The 3 Main Systems of Curtain Walls: Face-Sealed, Water-Managed, and Pressure-Equalized
Curtain walls are the perfect solution to the often mutually exclusive phenomena – protecting the environment and saving money. This idea has especially gained popularity in recent years as companies all over the world are facing increasing pressure by the government, and their consumers, to become more eco-friendly.
What Are Curtain Walls?
Curtain walls are commonly used to separate the interior from the exterior of high-rise buildings. They are unconventional from other forms of exterior surfaces because they are not essential to maintaining the structure of the whole building. Instead, they hold their own weight up along with protecting the site from climate patterns like strong winds and heavy rain.
Due to low labor and installation costs, reduced site operations, as well as high quality output, curtain walls are extremely cost-effective and environmentally friendly. In fact, largely as a result of the increased demand of environmentally-friendly alternatives, the compound annual growth rate (CAGR) of the global aluminium curtain wall market is expected to increase by 9.6% from 2020 to 2027. As of 2020, the market size lies at 34.6 billion USD, with a projected forecast to double this rate by 2027 at approximately 65.7 billion USD.
As such, it is imperative that manufacturers provide aluminum curtain walls as fast as possible to solidify customer loyalty before competitors.
There are two types of curtain walls that may be selected, and differ based on how the components are put together.
1. Stick Curtain Wall
A stick curtain wall is best for low-rise buildings or buildings in smaller regions. This is because the components are put together on the building structure itself. The stick curtain wall system is also great for making adjustments to one’s blueprint in the moment, based on any issues that may arise along the way.
2. Unitized Curtain Wall
Unitized curtain walls are built within a factory and brought to the site pre-assembled. As such, there is no need for large cranes, or any other external forces other than a much smaller crane or even a short-term hoist. Moreover, since the curtain wall is built in a factory, on-site glazing is not necessary for making for quick and efficient installations.
Though unitized and stick curtain walls are the two primary types available, curtain walls may also be classified depending on the structure in place to stop water from seeping through joints and infiltrating the interior of the building. There are three main systems to select from – face-sealed, water-managed, and pressure-equalized.
1. Face-Sealed System (Traditional)
The construction of aluminium curtain walls using a face-sealed system is a more traditional method of manufacturing that is not used as frequently anymore. This is because the face-sealed system depends heavily on installing perfect seals between glass units and the frame, which often involves caulking. In the long-run, these seals may lose their effectiveness because caulking is not permanent and will break down over time.
Moreover, it is difficult to achieve perfect sealing. Any imperfections that remain, in the form of holes on the outside surface of the wall, make the system extremely unreliable.

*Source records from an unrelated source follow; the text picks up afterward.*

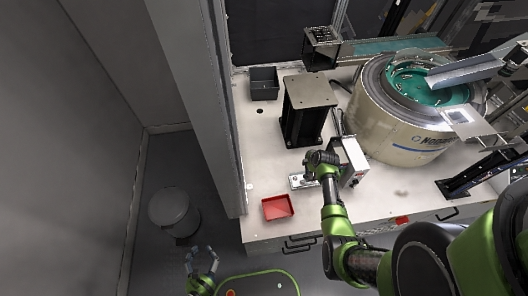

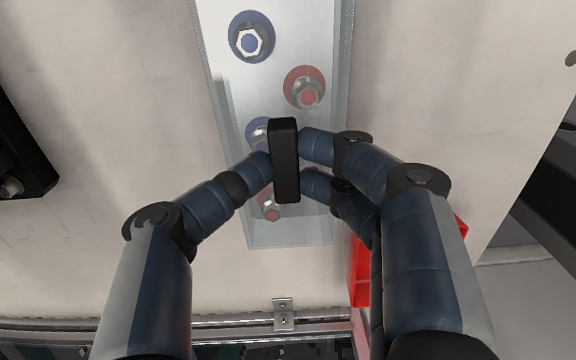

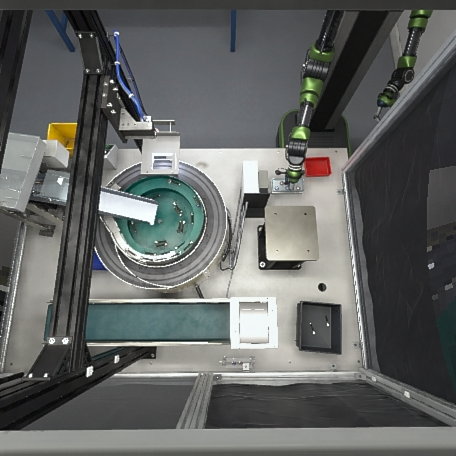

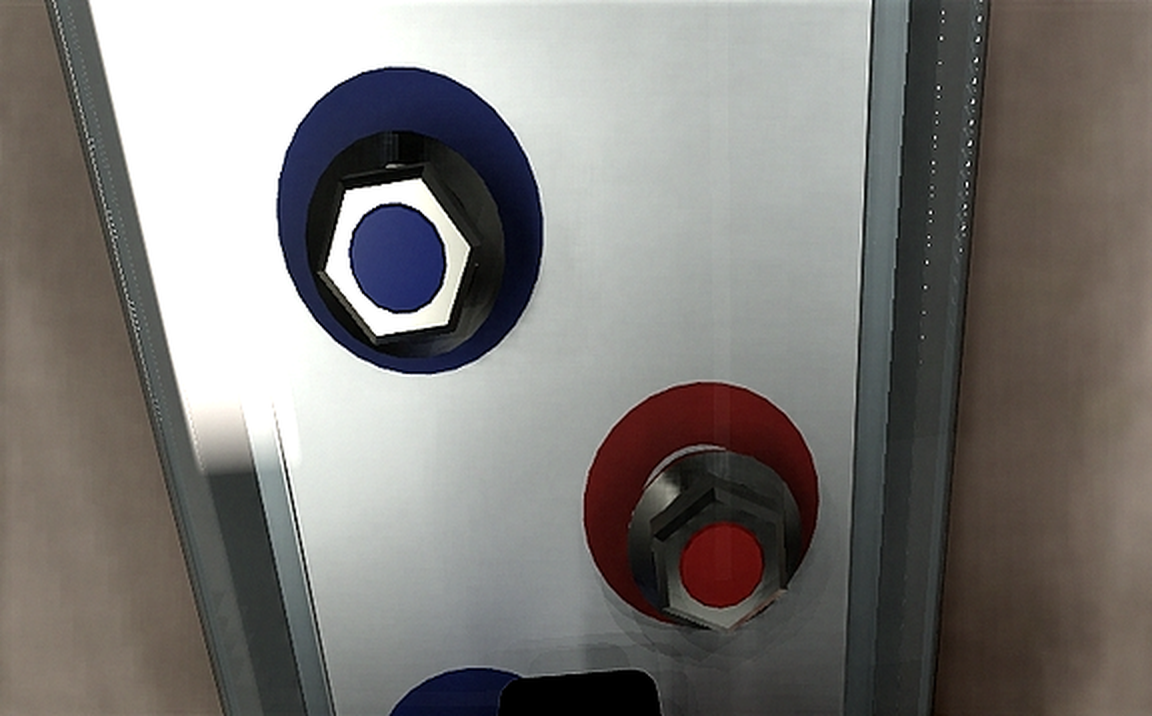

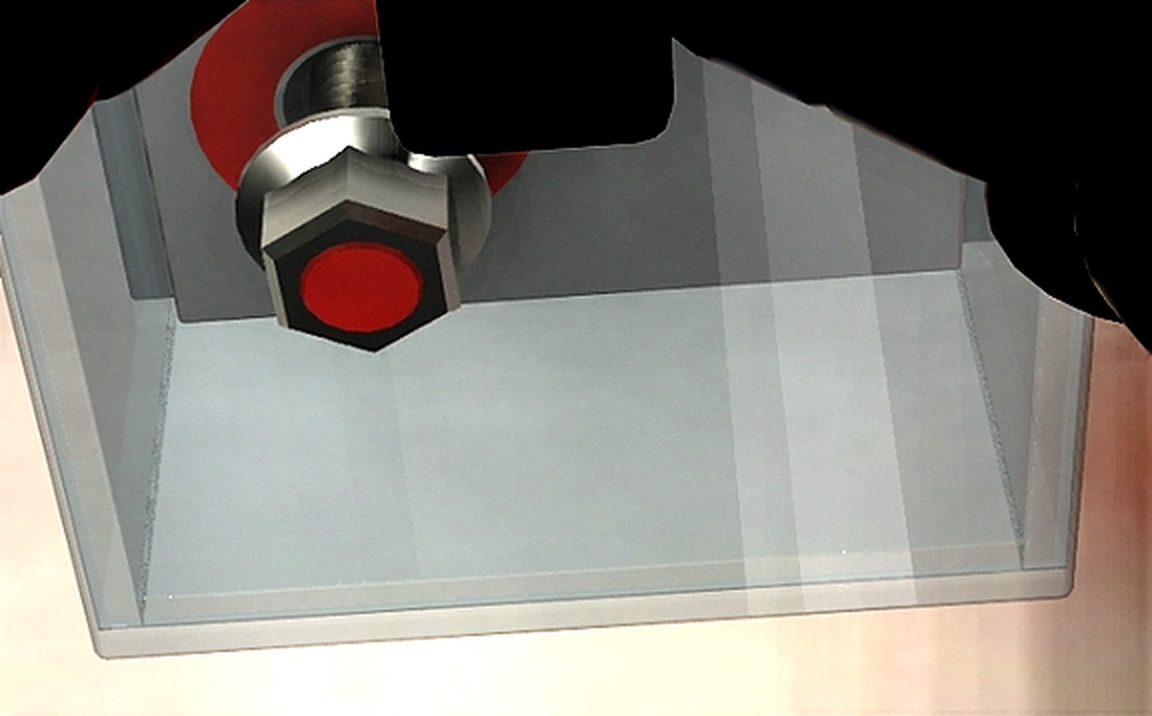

Another problematic aspect of the face-sealed system is that there is no feature in place to assist in drainage; this, compounded with its moisture-sensitive material is a set-up for dysfunction.
2. Water-Managed System
Water-managed systems are considered the second best structure to use when constructing curtain walls. This is because this system “incorporates drains and weeps from the glazing pocket instead of zone-glazing”. While these weep holes are great for draining water out of the system, an aspect that the face-sealed system lacks, the water-managed system does not have an air barrier to accompany it. For extra protection, people may choose to opt for the pressure equalizer system.
3. Pressure-Equalizer System
As indicated by its name, the pressure-equalizer system goes one step further in draining water by making the pressure difference between the interior and exterior at a near-zero level. This is done by blocking all external forces that may cross any barrier. Specifically, there lies a wet seal in between the inside of the glass and inside of the glazing pocket, which creates a barrier with no potential to let anything across.
The outer glass and outer frame are used as a rain screen to direct water away. The pressure-equalization chamber is in between the rain screen, on the outside surface, and the air barrier composed of wet seals, on the inside surface. This chamber reduces all water from entering the premises by making the pressure difference zero.
Curtain walls are a highly efficient, modern, sleek installation that every high-rise, or low-rise, building should seriously consider to appeal to green consumers and avoid pressure from the government. Curtain walls are also the cost-effective choice compared to more traditional alternatives, begging the question – why haven’t you made the switch to curtain walls already?